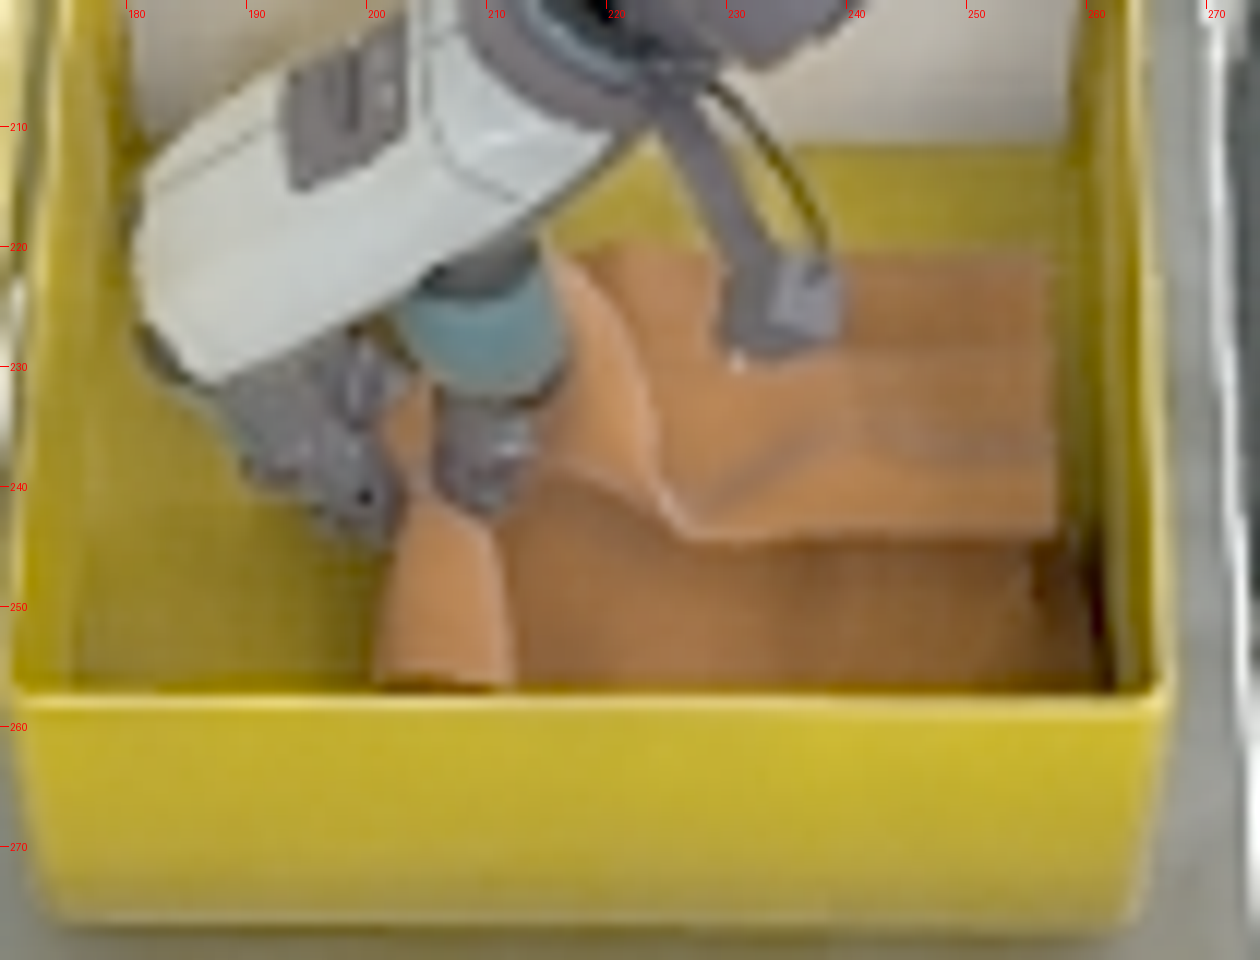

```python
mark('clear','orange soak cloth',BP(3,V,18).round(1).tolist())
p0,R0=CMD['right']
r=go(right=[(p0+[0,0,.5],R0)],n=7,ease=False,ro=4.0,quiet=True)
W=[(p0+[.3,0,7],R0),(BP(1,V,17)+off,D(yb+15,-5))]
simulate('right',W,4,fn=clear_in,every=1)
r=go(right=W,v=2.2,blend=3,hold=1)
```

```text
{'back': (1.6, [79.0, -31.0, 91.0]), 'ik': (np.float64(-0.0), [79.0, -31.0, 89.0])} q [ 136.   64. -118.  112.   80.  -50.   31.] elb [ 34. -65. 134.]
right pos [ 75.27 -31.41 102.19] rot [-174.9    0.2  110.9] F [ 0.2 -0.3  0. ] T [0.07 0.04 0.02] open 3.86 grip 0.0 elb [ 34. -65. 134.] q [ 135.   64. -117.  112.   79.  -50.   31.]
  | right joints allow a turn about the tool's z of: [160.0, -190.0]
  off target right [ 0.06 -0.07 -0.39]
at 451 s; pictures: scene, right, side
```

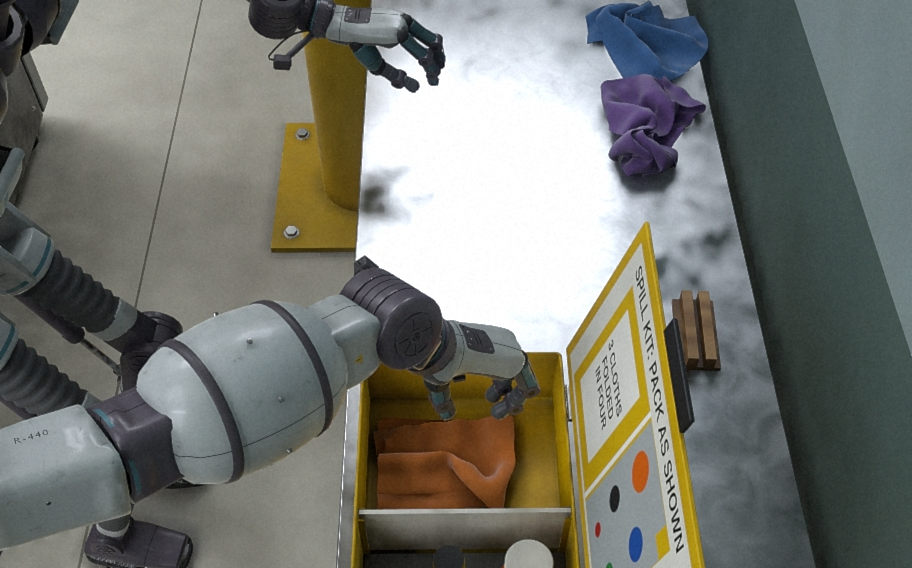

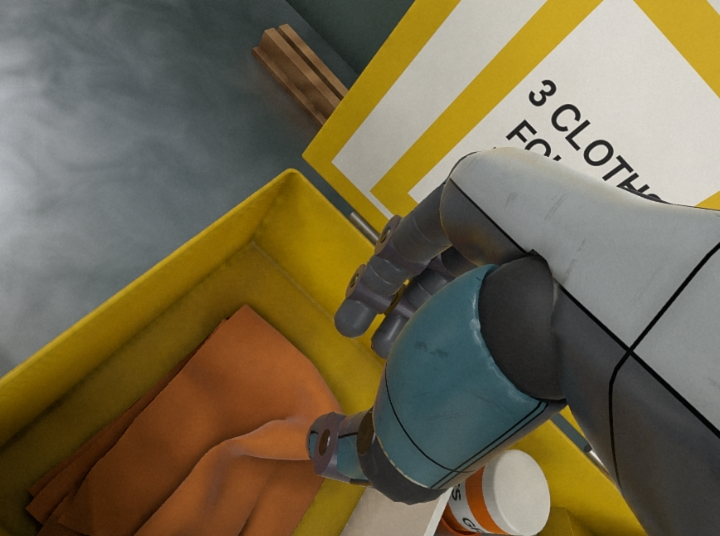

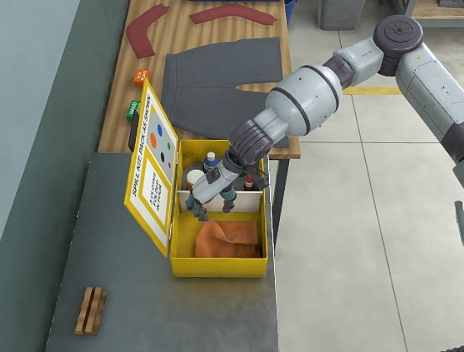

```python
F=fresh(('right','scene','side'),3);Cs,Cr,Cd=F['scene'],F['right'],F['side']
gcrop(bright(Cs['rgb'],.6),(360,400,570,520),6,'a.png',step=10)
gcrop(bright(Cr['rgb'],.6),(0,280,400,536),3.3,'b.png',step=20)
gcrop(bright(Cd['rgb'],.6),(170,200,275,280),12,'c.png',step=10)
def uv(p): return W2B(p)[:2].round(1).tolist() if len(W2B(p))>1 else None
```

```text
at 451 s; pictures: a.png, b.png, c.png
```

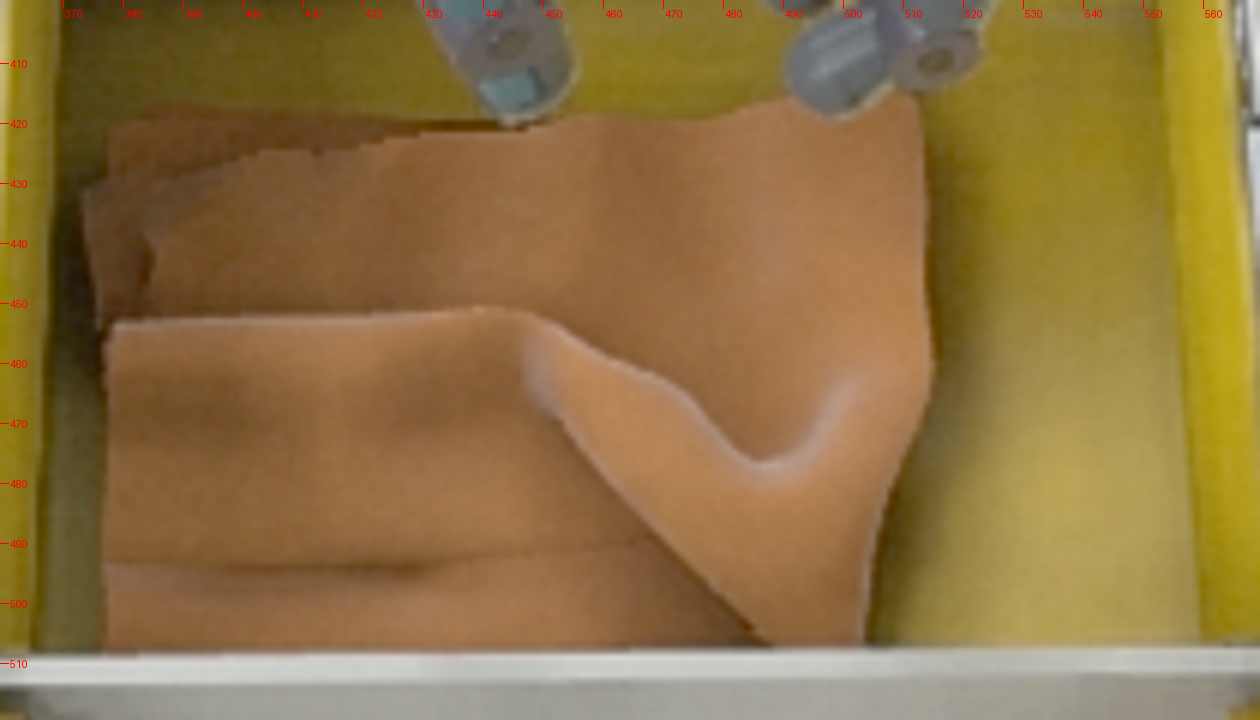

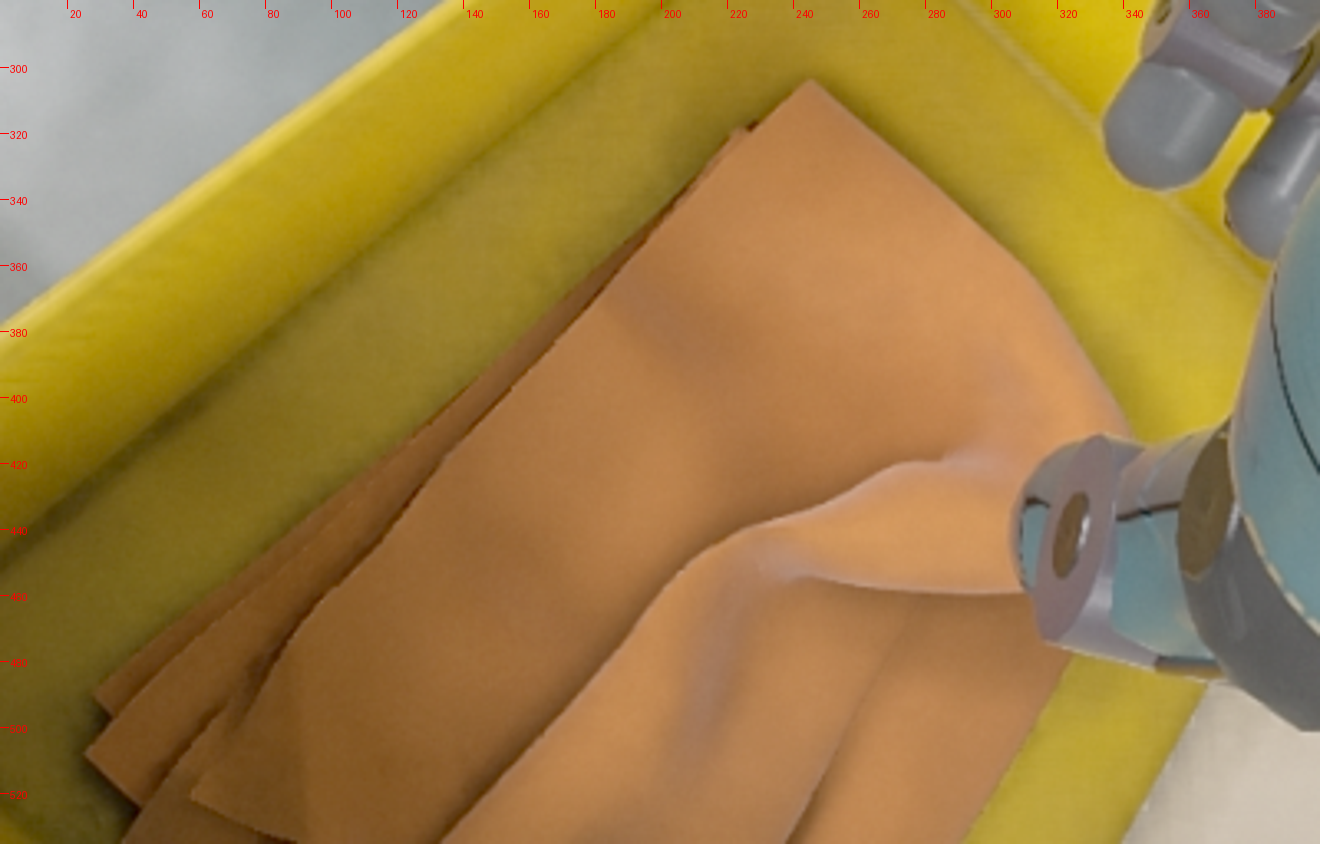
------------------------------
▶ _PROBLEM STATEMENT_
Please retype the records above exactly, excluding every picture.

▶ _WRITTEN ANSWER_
```python
mark('clear','orange soak cloth',BP(3,V,18).round(1).tolist())
p0,R0=CMD['right']
r=go(right=[(p0+[0,0,.5],R0)],n=7,ease=False,ro=4.0,quiet=True)
W=[(p0+[.3,0,7],R0),(BP(1,V,17)+off,D(yb+15,-5))]
simulate('right',W,4,fn=clear_in,every=1)
r=go(right=W,v=2.2,blend=3,hold=1)
```

```text
{'back': (1.6, [79.0, -31.0, 91.0]), 'ik': (np.float64(-0.0), [79.0, -31.0, 89.0])} q [ 136.   64. -118.  112.   80.  -50.   31.] elb [ 34. -65. 134.]
right pos [ 75.27 -31.41 102.19] rot [-174.9    0.2  110.9] F [ 0.2 -0.3  0. ] T [0.07 0.04 0.02] open 3.86 grip 0.0 elb [ 34. -65. 134.] q [ 135.   64. -117.  112.   79.  -50.   31.]
  | right joints allow a turn about the tool's z of: [160.0, -190.0]
  off target right [ 0.06 -0.07 -0.39]
at 451 s; pictures: scene, right, side
```




```python
F=fresh(('right','scene','side'),3);Cs,Cr,Cd=F['scene'],F['right'],F['side']
gcrop(bright(Cs['rgb'],.6),(360,400,570,520),6,'a.png',step=10)
gcrop(bright(Cr['rgb'],.6),(0,280,400,536),3.3,'b.png',step=20)
gcrop(bright(Cd['rgb'],.6),(170,200,275,280),12,'c.png',step=10)
def uv(p): return W2B(p)[:2].round(1).tolist() if len(W2B(p))>1 else None
```

```text
at 451 s; pictures: a.png, b.png, c.png
```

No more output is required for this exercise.